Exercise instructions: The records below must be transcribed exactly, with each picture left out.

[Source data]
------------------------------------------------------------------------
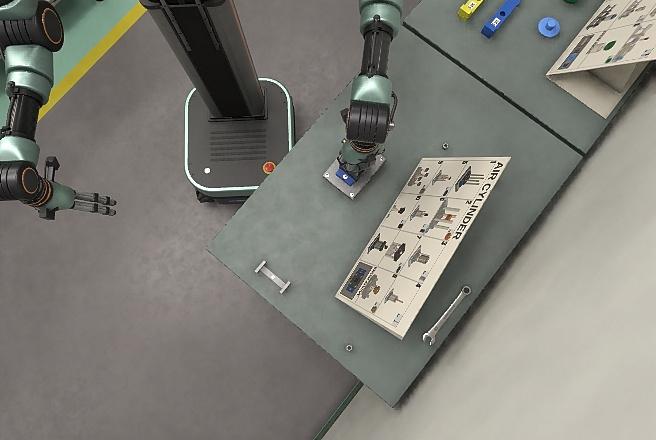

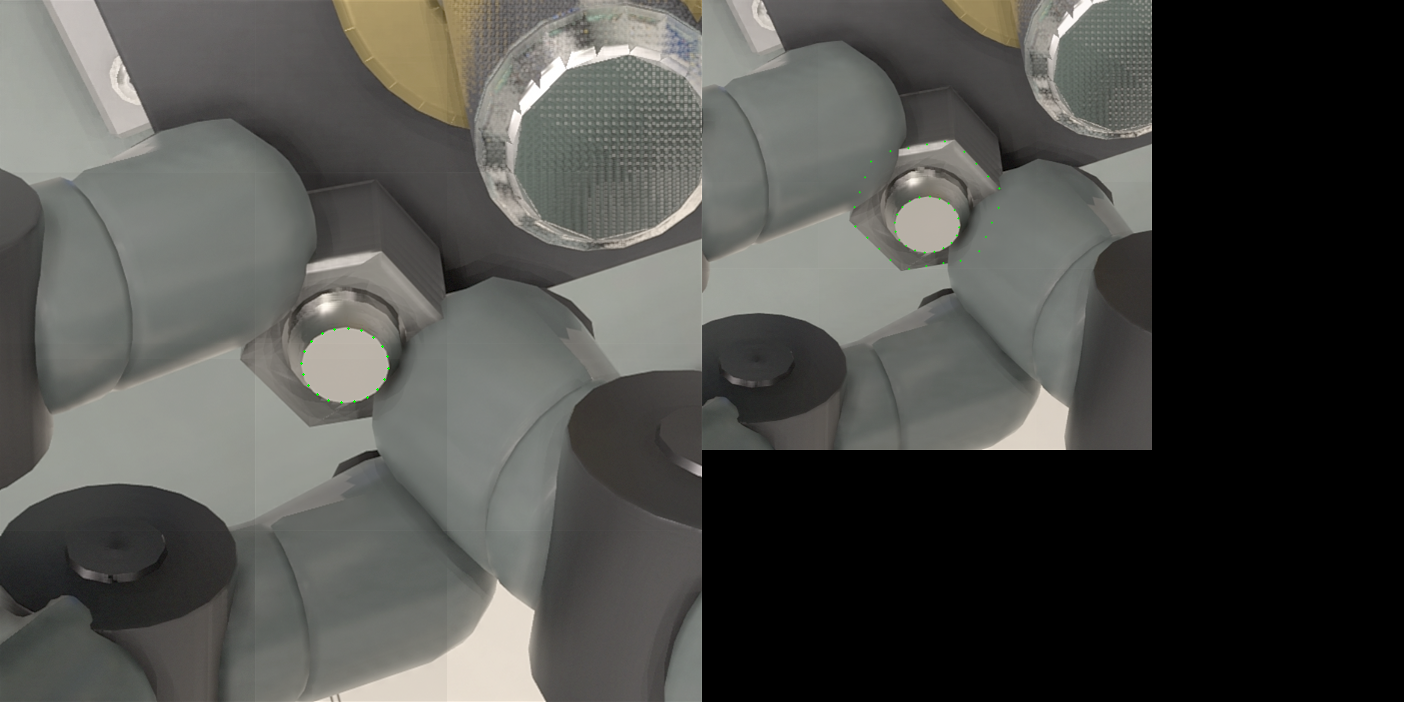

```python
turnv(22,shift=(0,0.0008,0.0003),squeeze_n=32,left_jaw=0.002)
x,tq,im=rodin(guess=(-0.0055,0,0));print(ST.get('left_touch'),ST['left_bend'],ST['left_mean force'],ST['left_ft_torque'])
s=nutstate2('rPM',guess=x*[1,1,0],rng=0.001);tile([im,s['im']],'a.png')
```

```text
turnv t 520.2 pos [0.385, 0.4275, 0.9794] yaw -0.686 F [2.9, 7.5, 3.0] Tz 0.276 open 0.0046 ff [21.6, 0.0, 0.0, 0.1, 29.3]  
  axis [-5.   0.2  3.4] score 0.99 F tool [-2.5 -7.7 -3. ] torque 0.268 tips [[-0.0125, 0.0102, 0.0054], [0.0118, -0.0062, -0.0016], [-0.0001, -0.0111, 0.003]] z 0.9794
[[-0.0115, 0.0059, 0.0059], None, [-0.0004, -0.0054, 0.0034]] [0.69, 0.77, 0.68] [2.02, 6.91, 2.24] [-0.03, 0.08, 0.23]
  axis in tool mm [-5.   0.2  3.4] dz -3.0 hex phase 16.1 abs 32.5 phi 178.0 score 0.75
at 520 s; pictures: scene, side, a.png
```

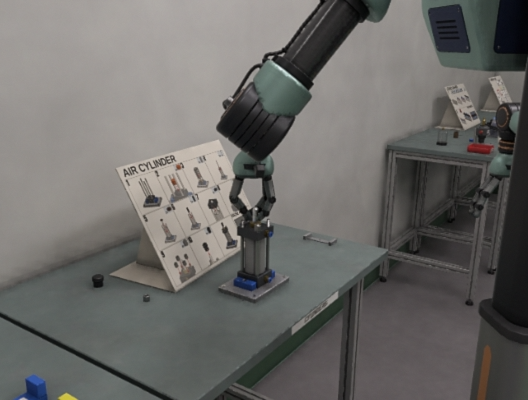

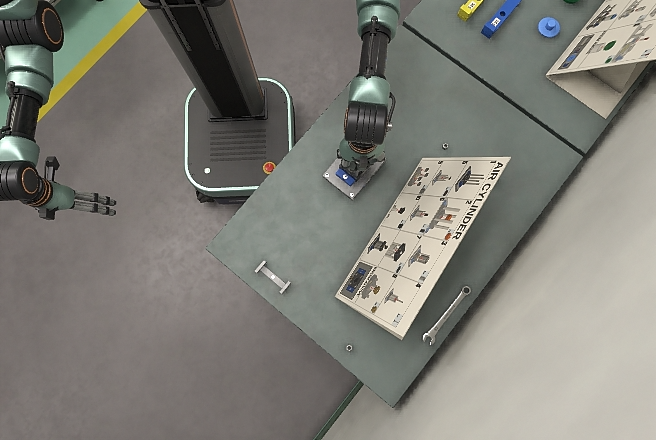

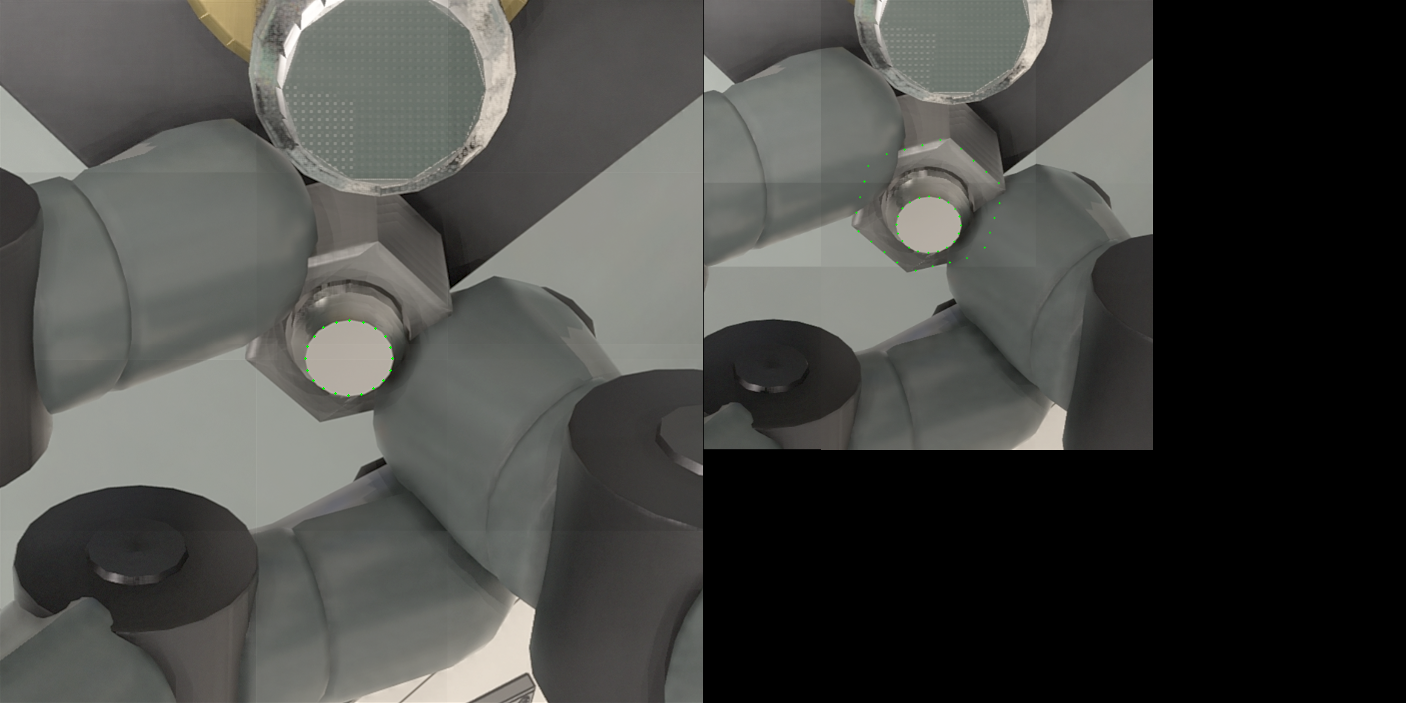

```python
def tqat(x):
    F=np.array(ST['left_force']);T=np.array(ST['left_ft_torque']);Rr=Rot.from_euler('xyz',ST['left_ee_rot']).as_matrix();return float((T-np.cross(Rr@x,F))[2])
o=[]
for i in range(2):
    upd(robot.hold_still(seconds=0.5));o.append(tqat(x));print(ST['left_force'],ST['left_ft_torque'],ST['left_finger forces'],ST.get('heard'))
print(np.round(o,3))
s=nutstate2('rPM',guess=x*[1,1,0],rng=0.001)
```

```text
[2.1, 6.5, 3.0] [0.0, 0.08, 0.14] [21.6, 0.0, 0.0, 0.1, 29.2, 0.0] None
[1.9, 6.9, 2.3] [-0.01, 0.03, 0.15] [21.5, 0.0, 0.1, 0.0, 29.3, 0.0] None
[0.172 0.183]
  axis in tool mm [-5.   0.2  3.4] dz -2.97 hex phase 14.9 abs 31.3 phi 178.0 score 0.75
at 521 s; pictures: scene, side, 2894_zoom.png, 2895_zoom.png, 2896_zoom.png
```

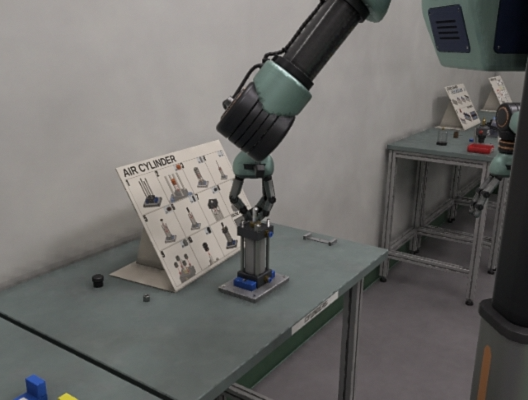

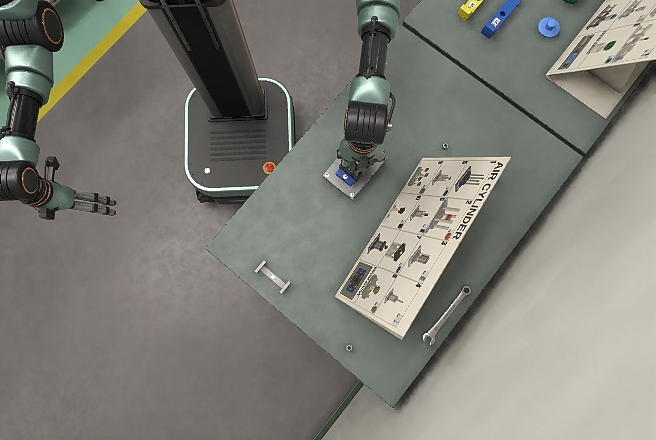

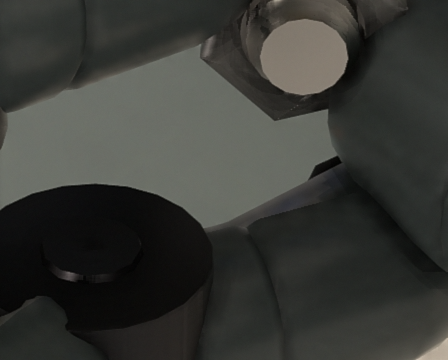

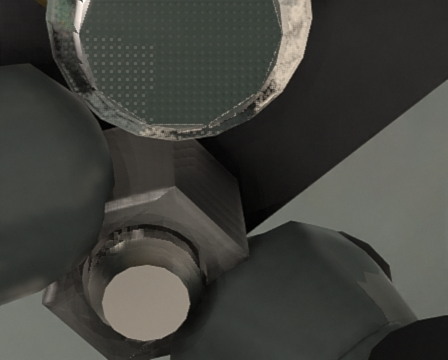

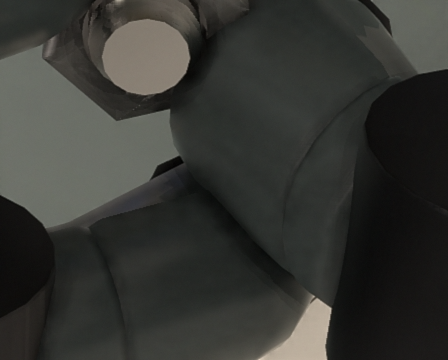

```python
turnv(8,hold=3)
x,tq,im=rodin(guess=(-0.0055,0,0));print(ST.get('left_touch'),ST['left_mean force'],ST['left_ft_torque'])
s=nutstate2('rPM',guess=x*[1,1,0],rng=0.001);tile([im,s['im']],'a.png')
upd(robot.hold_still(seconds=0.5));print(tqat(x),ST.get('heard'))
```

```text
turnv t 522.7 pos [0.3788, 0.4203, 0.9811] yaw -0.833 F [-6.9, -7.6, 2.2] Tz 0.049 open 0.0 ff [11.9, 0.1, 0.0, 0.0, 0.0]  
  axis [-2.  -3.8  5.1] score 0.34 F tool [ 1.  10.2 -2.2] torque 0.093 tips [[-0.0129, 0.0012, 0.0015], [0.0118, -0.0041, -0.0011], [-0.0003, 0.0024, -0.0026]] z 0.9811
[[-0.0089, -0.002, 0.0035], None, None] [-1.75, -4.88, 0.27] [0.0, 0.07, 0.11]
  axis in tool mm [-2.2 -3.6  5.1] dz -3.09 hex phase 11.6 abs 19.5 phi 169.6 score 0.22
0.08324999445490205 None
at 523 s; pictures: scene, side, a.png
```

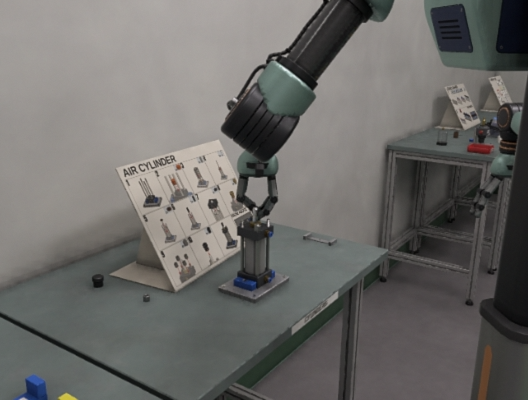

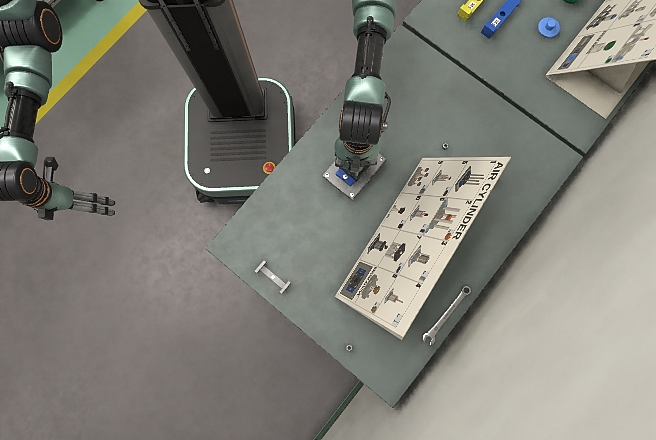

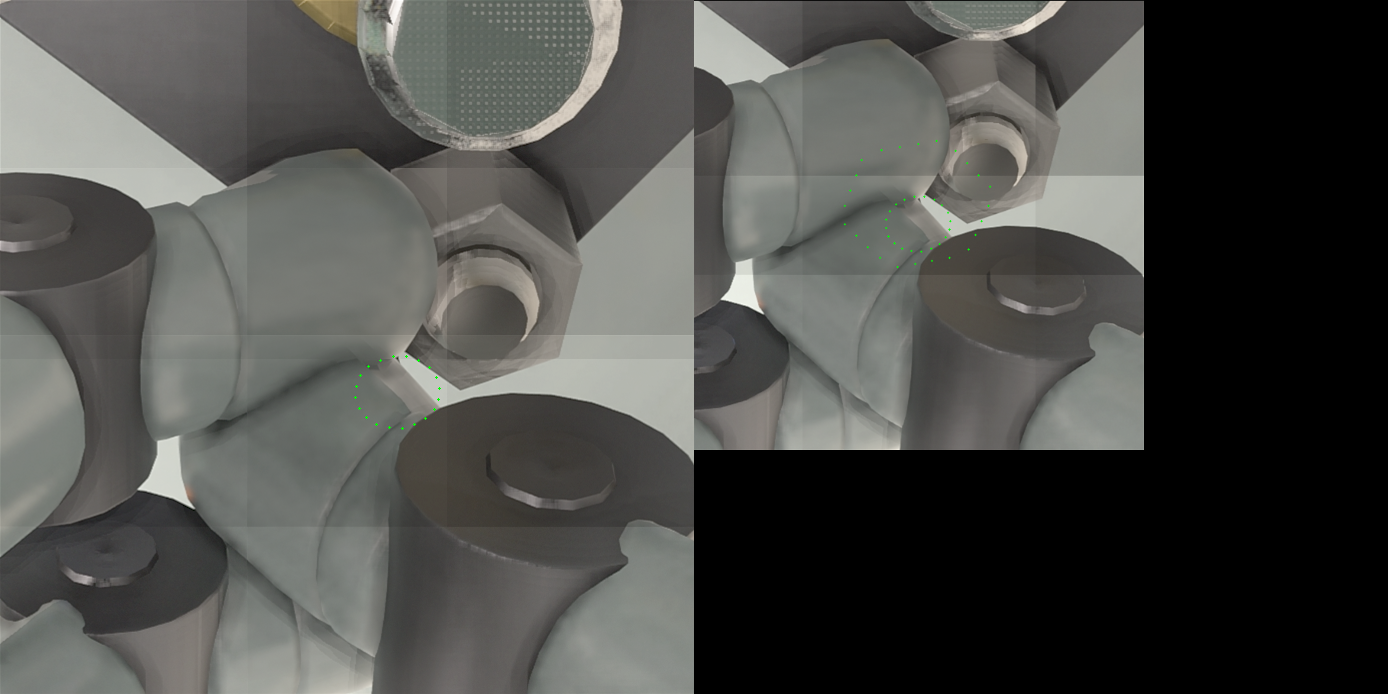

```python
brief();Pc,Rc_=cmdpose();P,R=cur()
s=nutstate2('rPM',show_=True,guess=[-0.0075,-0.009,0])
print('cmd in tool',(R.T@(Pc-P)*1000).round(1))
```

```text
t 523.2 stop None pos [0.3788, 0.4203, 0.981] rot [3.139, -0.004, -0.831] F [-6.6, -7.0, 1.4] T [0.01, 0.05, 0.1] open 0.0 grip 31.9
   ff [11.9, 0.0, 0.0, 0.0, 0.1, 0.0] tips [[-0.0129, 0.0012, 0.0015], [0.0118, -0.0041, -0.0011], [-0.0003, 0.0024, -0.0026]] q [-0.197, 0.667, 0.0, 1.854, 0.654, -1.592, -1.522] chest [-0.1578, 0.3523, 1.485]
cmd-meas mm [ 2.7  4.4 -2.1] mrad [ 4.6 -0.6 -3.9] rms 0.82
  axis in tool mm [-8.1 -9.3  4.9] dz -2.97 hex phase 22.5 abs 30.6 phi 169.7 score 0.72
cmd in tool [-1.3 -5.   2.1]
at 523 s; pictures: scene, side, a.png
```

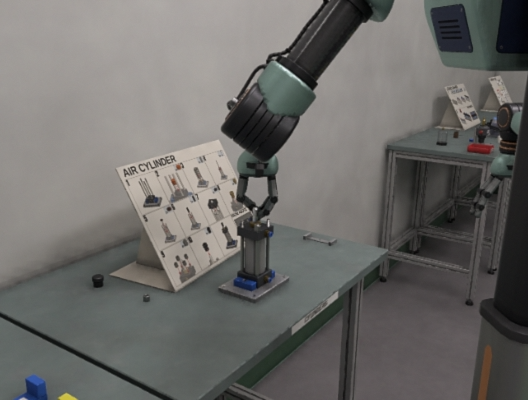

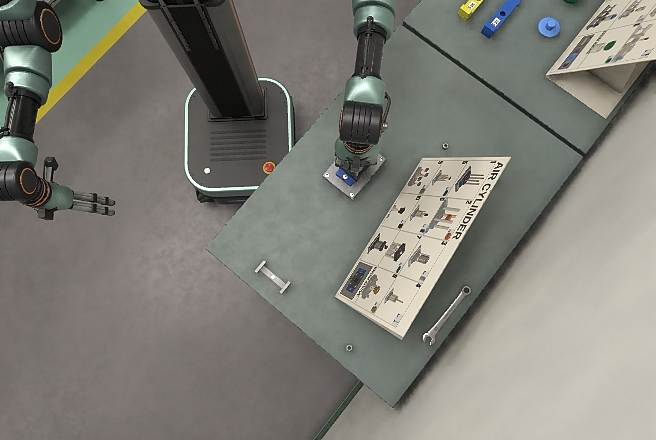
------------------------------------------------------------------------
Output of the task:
```python
turnv(22,shift=(0,0.0008,0.0003),squeeze_n=32,left_jaw=0.002)
x,tq,im=rodin(guess=(-0.0055,0,0));print(ST.get('left_touch'),ST['left_bend'],ST['left_mean force'],ST['left_ft_torque'])
s=nutstate2('rPM',guess=x*[1,1,0],rng=0.001);tile([im,s['im']],'a.png')
```

```text
turnv t 520.2 pos [0.385, 0.4275, 0.9794] yaw -0.686 F [2.9, 7.5, 3.0] Tz 0.276 open 0.0046 ff [21.6, 0.0, 0.0, 0.1, 29.3]  
  axis [-5.   0.2  3.4] score 0.99 F tool [-2.5 -7.7 -3. ] torque 0.268 tips [[-0.0125, 0.0102, 0.0054], [0.0118, -0.0062, -0.0016], [-0.0001, -0.0111, 0.003]] z 0.9794
[[-0.0115, 0.0059, 0.0059], None, [-0.0004, -0.0054, 0.0034]] [0.69, 0.77, 0.68] [2.02, 6.91, 2.24] [-0.03, 0.08, 0.23]
  axis in tool mm [-5.   0.2  3.4] dz -3.0 hex phase 16.1 abs 32.5 phi 178.0 score 0.75
at 520 s; pictures: scene, side, a.png
```




```python
def tqat(x):
    F=np.array(ST['left_force']);T=np.array(ST['left_ft_torque']);Rr=Rot.from_euler('xyz',ST['left_ee_rot']).as_matrix();return float((T-np.cross(Rr@x,F))[2])
o=[]
for i in range(2):
    upd(robot.hold_still(seconds=0.5));o.append(tqat(x));print(ST['left_force'],ST['left_ft_torque'],ST['left_finger forces'],ST.get('heard'))
print(np.round(o,3))
s=nutstate2('rPM',guess=x*[1,1,0],rng=0.001)
```

```text
[2.1, 6.5, 3.0] [0.0, 0.08, 0.14] [21.6, 0.0, 0.0, 0.1, 29.2, 0.0] None
[1.9, 6.9, 2.3] [-0.01, 0.03, 0.15] [21.5, 0.0, 0.1, 0.0, 29.3, 0.0] None
[0.172 0.183]
  axis in tool mm [-5.   0.2  3.4] dz -2.97 hex phase 14.9 abs 31.3 phi 178.0 score 0.75
at 521 s; pictures: scene, side, 2894_zoom.png, 2895_zoom.png, 2896_zoom.png
```






```python
turnv(8,hold=3)
x,tq,im=rodin(guess=(-0.0055,0,0));print(ST.get('left_touch'),ST['left_mean force'],ST['left_ft_torque'])
s=nutstate2('rPM',guess=x*[1,1,0],rng=0.001);tile([im,s['im']],'a.png')
upd(robot.hold_still(seconds=0.5));print(tqat(x),ST.get('heard'))
```

```text
turnv t 522.7 pos [0.3788, 0.4203, 0.9811] yaw -0.833 F [-6.9, -7.6, 2.2] Tz 0.049 open 0.0 ff [11.9, 0.1, 0.0, 0.0, 0.0]  
  axis [-2.  -3.8  5.1] score 0.34 F tool [ 1.  10.2 -2.2] torque 0.093 tips [[-0.0129, 0.0012, 0.0015], [0.0118, -0.0041, -0.0011], [-0.0003, 0.0024, -0.0026]] z 0.9811
[[-0.0089, -0.002, 0.0035], None, None] [-1.75, -4.88, 0.27] [0.0, 0.07, 0.11]
  axis in tool mm [-2.2 -3.6  5.1] dz -3.09 hex phase 11.6 abs 19.5 phi 169.6 score 0.22
0.08324999445490205 None
at 523 s; pictures: scene, side, a.png
```




```python
brief();Pc,Rc_=cmdpose();P,R=cur()
s=nutstate2('rPM',show_=True,guess=[-0.0075,-0.009,0])
print('cmd in tool',(R.T@(Pc-P)*1000).round(1))
```

```text
t 523.2 stop None pos [0.3788, 0.4203, 0.981] rot [3.139, -0.004, -0.831] F [-6.6, -7.0, 1.4] T [0.01, 0.05, 0.1] open 0.0 grip 31.9
   ff [11.9, 0.0, 0.0, 0.0, 0.1, 0.0] tips [[-0.0129, 0.0012, 0.0015], [0.0118, -0.0041, -0.0011], [-0.0003, 0.0024, -0.0026]] q [-0.197, 0.667, 0.0, 1.854, 0.654, -1.592, -1.522] chest [-0.1578, 0.3523, 1.485]
cmd-meas mm [ 2.7  4.4 -2.1] mrad [ 4.6 -0.6 -3.9] rms 0.82
  axis in tool mm [-8.1 -9.3  4.9] dz -2.97 hex phase 22.5 abs 30.6 phi 169.7 score 0.72
cmd in tool [-1.3 -5.   2.1]
at 523 s; pictures: scene, side, a.png
```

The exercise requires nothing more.